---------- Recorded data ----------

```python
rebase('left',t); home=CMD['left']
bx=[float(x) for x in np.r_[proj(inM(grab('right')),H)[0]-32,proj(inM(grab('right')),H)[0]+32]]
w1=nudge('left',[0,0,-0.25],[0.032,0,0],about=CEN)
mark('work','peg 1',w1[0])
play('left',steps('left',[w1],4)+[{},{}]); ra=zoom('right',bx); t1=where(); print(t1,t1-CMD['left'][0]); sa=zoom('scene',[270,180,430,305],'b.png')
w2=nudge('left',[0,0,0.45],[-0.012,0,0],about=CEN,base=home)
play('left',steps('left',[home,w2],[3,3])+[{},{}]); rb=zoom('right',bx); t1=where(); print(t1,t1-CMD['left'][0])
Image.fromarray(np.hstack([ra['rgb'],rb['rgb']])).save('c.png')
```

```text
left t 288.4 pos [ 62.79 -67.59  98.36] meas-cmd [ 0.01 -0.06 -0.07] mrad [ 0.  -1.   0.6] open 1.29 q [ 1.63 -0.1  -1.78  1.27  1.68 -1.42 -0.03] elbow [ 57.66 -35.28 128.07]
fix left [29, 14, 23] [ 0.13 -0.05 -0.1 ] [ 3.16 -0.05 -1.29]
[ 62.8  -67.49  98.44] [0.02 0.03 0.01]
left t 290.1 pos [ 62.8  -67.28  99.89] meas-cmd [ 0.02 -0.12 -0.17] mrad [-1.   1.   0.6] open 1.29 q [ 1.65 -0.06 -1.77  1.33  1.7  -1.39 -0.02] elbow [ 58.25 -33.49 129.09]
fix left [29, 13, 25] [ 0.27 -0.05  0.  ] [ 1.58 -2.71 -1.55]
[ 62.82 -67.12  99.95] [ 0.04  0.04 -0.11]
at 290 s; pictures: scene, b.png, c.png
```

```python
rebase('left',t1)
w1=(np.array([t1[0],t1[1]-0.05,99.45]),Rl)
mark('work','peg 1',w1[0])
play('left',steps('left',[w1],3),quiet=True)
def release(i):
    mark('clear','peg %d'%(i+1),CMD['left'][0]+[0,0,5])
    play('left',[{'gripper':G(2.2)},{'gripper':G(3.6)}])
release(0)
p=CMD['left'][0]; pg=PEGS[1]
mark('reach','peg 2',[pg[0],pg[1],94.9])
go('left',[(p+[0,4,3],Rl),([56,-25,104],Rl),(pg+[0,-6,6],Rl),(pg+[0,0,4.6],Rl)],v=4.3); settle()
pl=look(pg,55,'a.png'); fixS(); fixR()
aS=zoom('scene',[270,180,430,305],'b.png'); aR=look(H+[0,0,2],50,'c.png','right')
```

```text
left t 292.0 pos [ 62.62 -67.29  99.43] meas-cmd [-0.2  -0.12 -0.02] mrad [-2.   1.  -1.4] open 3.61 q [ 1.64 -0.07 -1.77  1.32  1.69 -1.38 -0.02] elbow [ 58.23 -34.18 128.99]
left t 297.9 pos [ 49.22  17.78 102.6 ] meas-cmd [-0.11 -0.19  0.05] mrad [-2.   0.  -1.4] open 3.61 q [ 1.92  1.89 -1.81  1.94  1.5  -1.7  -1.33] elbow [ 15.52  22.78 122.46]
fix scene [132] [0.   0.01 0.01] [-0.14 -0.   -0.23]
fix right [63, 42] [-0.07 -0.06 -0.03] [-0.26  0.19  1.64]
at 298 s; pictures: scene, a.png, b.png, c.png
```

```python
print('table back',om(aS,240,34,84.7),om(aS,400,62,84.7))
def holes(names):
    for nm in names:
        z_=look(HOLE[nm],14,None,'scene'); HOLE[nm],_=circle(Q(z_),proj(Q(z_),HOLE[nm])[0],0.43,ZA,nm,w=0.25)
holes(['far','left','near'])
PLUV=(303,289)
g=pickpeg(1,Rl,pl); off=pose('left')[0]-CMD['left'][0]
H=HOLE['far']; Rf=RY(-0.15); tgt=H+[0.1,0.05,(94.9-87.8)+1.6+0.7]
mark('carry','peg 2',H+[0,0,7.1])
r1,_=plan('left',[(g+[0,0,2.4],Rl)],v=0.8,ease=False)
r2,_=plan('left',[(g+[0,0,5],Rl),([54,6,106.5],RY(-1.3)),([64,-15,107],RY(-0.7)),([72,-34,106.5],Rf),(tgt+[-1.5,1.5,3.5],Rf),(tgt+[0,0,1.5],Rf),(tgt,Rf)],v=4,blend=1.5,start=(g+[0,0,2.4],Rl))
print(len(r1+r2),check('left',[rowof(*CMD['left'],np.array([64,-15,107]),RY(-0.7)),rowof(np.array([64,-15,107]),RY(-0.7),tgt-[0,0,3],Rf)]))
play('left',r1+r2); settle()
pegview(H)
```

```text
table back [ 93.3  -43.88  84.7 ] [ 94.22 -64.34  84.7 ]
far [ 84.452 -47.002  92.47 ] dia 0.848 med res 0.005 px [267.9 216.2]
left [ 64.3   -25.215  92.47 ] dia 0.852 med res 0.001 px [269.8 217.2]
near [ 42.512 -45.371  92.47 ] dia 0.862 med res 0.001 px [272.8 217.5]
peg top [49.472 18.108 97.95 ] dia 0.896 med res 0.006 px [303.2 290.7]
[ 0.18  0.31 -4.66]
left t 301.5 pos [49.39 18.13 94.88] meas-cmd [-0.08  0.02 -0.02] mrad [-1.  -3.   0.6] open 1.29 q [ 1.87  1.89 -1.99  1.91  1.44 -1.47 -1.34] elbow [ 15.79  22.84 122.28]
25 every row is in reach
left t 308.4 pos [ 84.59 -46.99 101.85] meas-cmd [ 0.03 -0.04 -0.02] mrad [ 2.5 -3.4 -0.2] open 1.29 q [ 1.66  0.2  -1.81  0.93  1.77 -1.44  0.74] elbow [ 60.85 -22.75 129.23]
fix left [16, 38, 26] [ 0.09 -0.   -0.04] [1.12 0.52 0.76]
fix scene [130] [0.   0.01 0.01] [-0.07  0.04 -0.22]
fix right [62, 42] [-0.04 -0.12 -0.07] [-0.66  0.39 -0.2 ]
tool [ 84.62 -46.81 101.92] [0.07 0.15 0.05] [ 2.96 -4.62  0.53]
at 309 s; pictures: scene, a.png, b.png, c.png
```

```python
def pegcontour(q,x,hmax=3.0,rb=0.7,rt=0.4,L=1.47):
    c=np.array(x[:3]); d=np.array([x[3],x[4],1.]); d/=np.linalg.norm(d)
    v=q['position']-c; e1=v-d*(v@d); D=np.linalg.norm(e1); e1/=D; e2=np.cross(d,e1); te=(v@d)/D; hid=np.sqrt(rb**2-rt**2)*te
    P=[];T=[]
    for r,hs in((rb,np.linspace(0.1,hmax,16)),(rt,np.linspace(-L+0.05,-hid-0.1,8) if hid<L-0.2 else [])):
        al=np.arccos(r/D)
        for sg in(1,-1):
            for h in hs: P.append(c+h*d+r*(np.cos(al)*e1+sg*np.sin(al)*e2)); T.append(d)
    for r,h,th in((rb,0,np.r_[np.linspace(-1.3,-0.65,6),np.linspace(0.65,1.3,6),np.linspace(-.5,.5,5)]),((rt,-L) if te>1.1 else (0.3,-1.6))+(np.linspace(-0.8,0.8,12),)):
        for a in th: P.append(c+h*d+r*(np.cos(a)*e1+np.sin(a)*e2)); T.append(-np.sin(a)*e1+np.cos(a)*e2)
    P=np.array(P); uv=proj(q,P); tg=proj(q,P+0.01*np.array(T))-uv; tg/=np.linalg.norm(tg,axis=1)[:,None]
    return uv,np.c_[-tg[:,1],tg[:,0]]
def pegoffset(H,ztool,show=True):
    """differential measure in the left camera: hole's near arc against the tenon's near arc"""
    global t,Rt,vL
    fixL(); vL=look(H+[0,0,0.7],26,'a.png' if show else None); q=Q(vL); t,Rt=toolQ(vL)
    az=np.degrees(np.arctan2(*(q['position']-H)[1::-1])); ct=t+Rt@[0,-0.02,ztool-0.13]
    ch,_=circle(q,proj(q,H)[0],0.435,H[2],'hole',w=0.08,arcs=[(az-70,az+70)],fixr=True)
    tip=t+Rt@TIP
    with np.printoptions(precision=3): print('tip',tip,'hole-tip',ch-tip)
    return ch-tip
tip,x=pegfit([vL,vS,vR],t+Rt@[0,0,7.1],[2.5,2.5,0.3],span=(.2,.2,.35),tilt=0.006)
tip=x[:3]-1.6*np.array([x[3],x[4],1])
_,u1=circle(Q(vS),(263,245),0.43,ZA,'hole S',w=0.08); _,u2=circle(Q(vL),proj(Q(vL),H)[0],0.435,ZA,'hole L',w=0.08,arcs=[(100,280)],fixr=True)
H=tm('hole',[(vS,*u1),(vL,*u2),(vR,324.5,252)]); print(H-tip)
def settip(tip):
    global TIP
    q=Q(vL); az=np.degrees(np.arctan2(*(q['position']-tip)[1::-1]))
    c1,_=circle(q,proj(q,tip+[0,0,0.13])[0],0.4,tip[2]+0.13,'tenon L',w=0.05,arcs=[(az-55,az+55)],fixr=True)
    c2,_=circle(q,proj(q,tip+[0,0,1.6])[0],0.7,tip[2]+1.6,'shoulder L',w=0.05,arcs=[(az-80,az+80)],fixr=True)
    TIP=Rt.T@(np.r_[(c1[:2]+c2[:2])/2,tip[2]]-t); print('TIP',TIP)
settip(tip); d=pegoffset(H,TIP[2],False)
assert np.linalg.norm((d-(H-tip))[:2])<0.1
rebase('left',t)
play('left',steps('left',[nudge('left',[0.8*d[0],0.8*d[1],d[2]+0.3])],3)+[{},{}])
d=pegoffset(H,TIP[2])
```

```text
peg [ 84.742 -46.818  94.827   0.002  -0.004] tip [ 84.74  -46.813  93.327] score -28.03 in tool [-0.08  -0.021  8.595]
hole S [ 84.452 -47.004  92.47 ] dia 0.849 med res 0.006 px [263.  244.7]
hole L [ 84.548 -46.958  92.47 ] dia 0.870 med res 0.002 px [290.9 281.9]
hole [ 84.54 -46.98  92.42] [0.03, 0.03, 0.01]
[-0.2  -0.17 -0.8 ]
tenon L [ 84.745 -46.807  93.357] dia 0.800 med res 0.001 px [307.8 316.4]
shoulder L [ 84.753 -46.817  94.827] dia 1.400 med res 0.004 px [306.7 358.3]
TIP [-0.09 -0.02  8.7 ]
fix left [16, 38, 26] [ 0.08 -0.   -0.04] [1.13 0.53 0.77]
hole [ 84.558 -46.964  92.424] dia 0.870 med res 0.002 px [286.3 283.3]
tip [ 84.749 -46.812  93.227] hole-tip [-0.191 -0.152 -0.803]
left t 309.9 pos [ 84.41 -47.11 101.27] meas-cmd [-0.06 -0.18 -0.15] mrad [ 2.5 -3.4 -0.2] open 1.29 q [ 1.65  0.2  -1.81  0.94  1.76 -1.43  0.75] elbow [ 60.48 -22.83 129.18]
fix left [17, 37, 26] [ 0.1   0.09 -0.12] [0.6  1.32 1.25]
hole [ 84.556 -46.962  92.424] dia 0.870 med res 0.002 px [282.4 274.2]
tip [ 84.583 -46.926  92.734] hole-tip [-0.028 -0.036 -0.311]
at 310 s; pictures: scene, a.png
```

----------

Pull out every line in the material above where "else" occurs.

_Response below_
    for r,hs in((rb,np.linspace(0.1,hmax,16)),(rt,np.linspace(-L+0.05,-hid-0.1,8) if hid<L-0.2 else [])):
    for r,h,th in((rb,0,np.r_[np.linspace(-1.3,-0.65,6),np.linspace(0.65,1.3,6),np.linspace(-.5,.5,5)]),((rt,-L) if te>1.1 else (0.3,-1.6))+(np.linspace(-0.8,0.8,12),)):
    fixL(); vL=look(H+[0,0,0.7],26,'a.png' if show else None); q=Q(vL); t,Rt=toolQ(vL)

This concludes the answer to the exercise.